Genial and polished, Jenney told board members his initial goal as a twenty-something Michigan teacher was to be a principal by age 28. When he reached that goal at age 27, he decided to be a superintendent of a large district and has been working toward that goal ever since.

Pinellas, the nation's 22nd-largest district with 112,000 students, fits neatly into his career plans, said Jenney, a 51-year-old grandfather who likes woodworking and rides a Harley-Davidson.

Asked what his staff would say about his style, Jenney said it depends on the situation.

"I'm very direct, not without couth, and I think I'm generally savvy," he said. "I have high expectations for my staff, and if I'm guilty of one thing it's that I work them very hard."

He said some of his staff would describe him as autocratic and domineering while others would say he includes them in decisions.

He faced a board that is looking for ways to tackle a sizeable gap in achievement between white and black students.

"We've figured out what it's going to take," Jenney told them. "The bad news is it's not going to be easy."

School districts first have to show the will to tackle the problem, he said. That includes a "massive training program" for teachers, as well as more money for struggling schools.

Districts have spent too much money teaching topics that don't relate to what students are being tested on, he said. He cited the example of teachers who dwell on dinosaurs, which aren't mentioned in state standards.

"You've got to focus on the issues relating to student achievement, and it is as simple and as complex as saying no," he said.

He cited numbers showing Virginia Beach black students were starting to catch up to white students on standardized tests. He also described how he turned around a school system in crisis.

"It's not been easy. I have made some enemies," Jenney said, adding: "Of this I am sure: Wherever I have departed from I've left better than I found it."

* * *

Marinelli, 60, a University of Florida graduate, has strong roots in the state and 35 years' experience. Several Pinellas officials remember him as a high-level administrator and lobbyist for Orange County Schools. But he left the state in 1989, headed a small Michigan district and today heads the Wayne-Finger Lakes Board of Cooperative Educational Services.

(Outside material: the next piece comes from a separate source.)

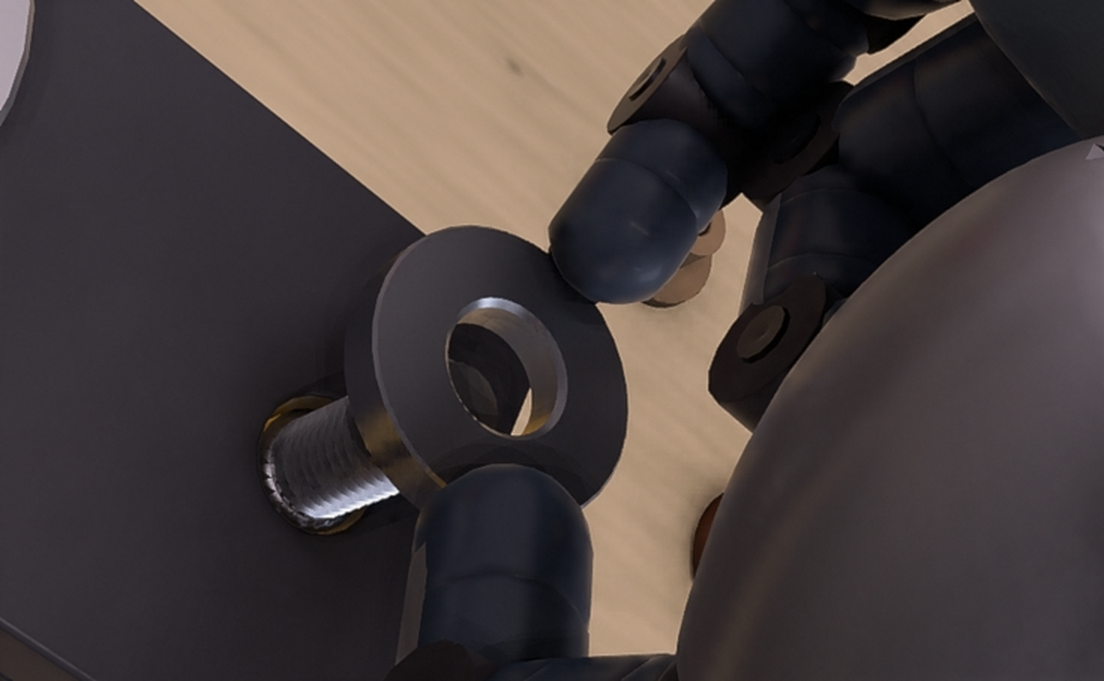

Tall and smiling, he came to the interview table with a loud and ready laugh and an emphasis as well on the achievement gap.

In the 1980s, as a top school administrator in Orlando, his goal was to be superintendent of a large Florida district. He said many districts at the time were looking outside Florida and wanted actual superintendent experience. So he headed to the small district of Livonia in suburban Detroit.

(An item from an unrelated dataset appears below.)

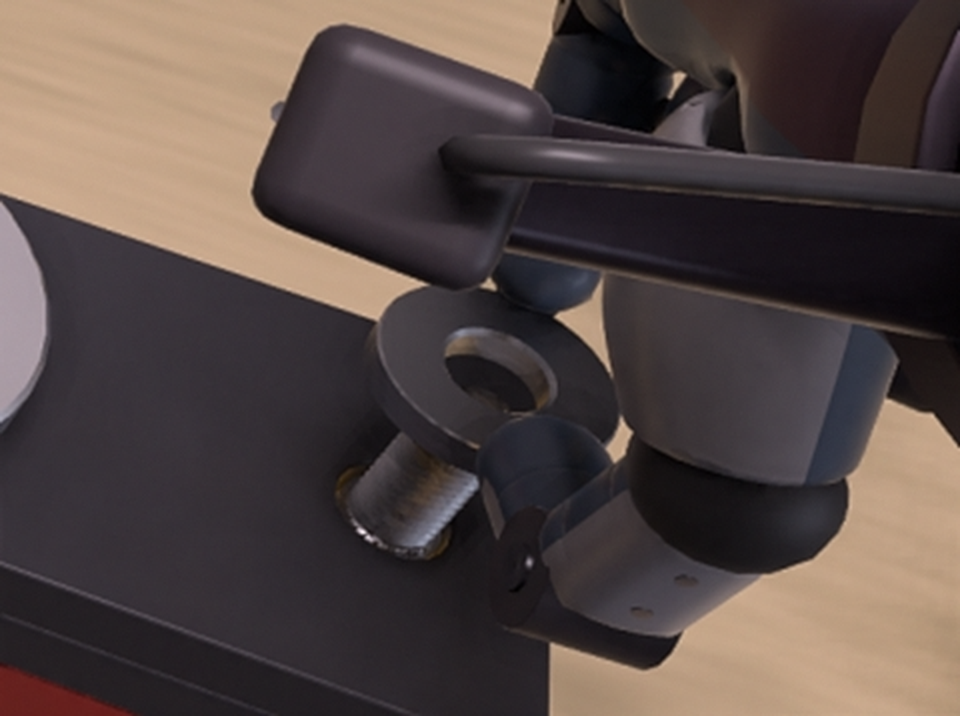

There, he weathered budget cuts totaling $16-million over three years and the discovery that a school had been built over a toxic landfill. He took his New York job in 1994, still intending to return to Florida.

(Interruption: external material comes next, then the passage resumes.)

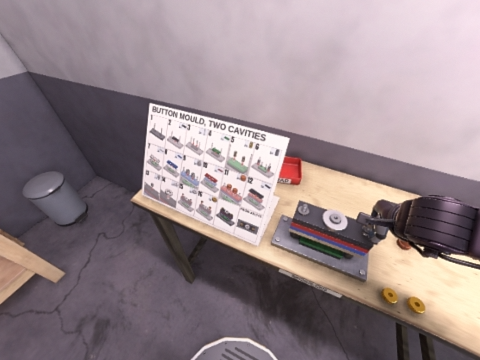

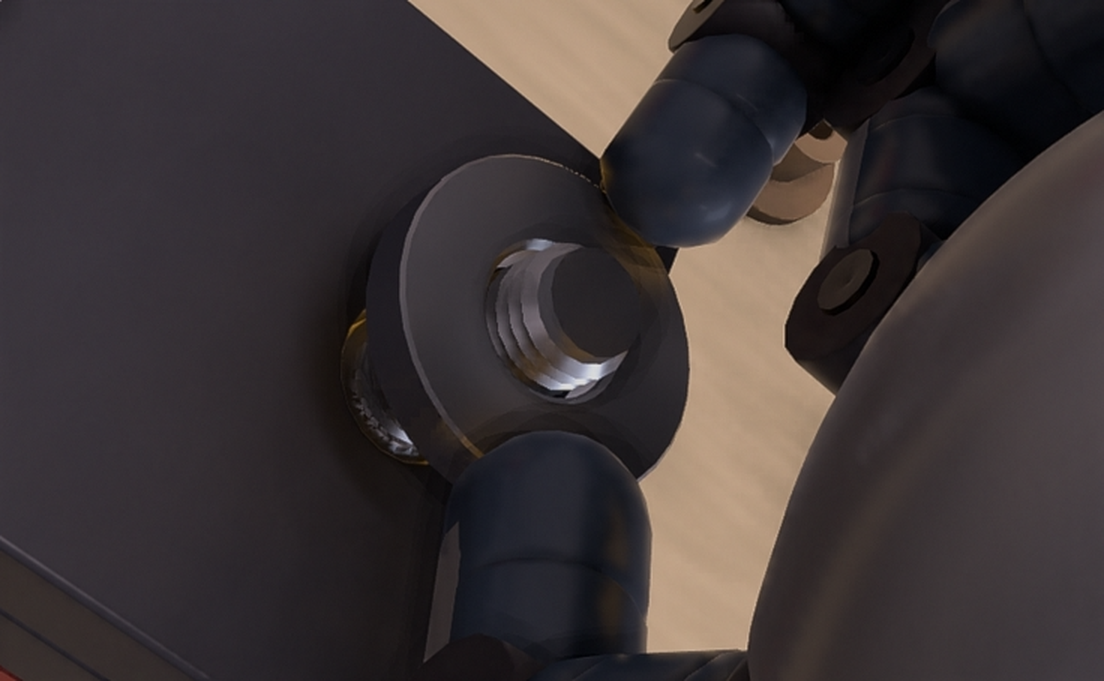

He called himself a "vision-setter," a collaborator, a catalyst and a leader, "but one who is not a controller - one who does not have an authoritarian style of leadership."

Conversant in the language of researchers who have studied the achievement gap, he told the board he has served eight of the last 10 years on a team of experts that advised high-poverty schools with large numbers of black and Hispanic children. Those schools have doubled and tripled achievement numbers, he said.

He also chaired a panel of New York district superintendents that advised the state education commissioner on how to close the gap.

Closing the gap "can happen anywhere," Marinelli said. "The studies show it can be done."